A chiudere in bellezza, Palasciano ha recitato Il sabato del villaggio, cosí come in apertura di serata aveva dato lectura del frammento «Odi, Melisso: io vo’ contarti un sogno» e dei canti Alla luna, L’infinito e – per passare in breve, indi, alla gara – Scherzo, stando il testo di quest’ultimo a origine del nome Officina dei Canti, e stando il leggerlo a sottolineatura del fatto che, mancando il tempo, sarebbe pur mancata ahimè la lima.

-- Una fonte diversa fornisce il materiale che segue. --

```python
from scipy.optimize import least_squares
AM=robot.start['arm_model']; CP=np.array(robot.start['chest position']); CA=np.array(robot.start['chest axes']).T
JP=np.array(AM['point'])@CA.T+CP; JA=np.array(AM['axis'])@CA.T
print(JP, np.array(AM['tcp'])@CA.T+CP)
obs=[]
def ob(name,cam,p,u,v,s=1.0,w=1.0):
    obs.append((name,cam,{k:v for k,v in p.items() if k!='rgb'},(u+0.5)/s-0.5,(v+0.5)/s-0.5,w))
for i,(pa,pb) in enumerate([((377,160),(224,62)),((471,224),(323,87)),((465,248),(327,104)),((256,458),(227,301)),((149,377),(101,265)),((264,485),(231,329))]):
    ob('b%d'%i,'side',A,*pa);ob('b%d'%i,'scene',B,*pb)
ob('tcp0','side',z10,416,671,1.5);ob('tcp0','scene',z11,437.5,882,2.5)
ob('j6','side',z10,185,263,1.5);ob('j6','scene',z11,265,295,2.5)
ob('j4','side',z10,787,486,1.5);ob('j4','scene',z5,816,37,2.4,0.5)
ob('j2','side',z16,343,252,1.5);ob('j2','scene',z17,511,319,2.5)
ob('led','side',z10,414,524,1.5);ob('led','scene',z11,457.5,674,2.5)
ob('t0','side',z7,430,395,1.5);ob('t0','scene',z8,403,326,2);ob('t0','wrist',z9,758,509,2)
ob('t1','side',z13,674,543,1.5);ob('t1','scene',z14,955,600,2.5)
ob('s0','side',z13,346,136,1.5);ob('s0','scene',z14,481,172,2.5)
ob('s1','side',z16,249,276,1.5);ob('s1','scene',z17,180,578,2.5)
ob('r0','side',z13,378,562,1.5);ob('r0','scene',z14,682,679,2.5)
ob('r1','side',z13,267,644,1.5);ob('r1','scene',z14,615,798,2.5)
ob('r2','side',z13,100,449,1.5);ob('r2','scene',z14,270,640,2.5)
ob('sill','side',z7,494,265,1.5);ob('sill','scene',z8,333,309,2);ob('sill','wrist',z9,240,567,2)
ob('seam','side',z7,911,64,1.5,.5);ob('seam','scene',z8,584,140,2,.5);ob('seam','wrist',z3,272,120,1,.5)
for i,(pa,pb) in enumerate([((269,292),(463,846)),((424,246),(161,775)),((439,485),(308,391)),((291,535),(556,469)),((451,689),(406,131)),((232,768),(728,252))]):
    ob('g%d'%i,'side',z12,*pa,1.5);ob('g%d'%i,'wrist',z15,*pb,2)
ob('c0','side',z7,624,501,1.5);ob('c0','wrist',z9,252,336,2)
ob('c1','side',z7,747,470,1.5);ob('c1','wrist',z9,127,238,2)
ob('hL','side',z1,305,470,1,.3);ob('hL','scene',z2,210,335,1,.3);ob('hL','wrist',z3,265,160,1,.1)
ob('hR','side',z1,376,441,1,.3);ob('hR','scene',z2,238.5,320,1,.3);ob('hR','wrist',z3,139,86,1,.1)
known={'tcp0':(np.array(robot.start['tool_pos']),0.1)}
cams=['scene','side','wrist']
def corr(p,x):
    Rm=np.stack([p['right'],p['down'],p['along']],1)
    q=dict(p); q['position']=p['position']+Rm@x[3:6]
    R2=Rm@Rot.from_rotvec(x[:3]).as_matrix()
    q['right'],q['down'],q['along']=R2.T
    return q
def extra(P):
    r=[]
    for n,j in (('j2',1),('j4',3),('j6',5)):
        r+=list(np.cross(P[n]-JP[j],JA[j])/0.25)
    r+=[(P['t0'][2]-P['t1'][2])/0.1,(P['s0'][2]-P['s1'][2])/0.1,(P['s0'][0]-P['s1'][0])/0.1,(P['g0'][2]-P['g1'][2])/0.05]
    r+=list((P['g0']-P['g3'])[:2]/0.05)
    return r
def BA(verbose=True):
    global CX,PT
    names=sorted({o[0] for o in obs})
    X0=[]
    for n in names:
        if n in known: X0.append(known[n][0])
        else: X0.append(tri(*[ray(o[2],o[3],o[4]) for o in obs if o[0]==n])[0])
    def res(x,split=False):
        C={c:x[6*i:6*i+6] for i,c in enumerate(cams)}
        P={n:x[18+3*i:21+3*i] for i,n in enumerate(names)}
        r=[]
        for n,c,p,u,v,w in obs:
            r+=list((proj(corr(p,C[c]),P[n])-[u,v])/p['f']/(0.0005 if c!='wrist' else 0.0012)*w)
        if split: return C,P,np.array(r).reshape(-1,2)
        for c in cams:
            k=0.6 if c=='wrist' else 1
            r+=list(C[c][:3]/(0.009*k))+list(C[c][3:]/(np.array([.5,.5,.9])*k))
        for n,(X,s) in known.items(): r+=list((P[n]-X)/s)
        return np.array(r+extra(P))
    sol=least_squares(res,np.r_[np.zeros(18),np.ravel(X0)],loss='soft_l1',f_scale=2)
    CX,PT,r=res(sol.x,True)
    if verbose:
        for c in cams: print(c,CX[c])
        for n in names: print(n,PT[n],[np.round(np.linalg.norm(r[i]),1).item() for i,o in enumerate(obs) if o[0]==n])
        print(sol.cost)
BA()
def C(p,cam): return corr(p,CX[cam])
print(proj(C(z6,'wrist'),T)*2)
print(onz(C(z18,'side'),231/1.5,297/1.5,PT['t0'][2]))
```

E l’anno prossimo? Claudio Finelli avanza al microfono una proposta shock: trattare dell’omosessualità di Leopardi (che in Napoli faceva quel che Pasolini a Roma) e del complesso rapporto tra il poeta, follemente innamorato, e l’eterissimo e fin troppo razionale Antonio Ranieri. Quel ch’è certo, è che s’è ormai presa una bella avviata; e che nessuno potrà osare dire che sian cosa noiosa (non a Napoli, perlomeno) le celebrazioni leopardiane.



* Alla luna, 15.

** Il sabato del villaggio, 19.

*** La sera del dí di festa, 2.

**** Ultimo canto di Saffo, 58-62: «E tu cui lungo / amore indarno, e lunga fede, e vano / d’implacato desio furor mi strinse, / vivi felice, se felice in terra / visse nato mortal».

***** Stessa urna adoperata, a novembre scorso, nel giuoco del Laboratorio musicale; vedi qui.

****** In inglese, per l’esattezza, osso dicesi bone; boner vale, gergalmente, pene eretto, errore grossolano (cfr. il nostro cazzata) ecc. Qui una simpatica video-lezione sul come prendersi cura del proprio morning boner.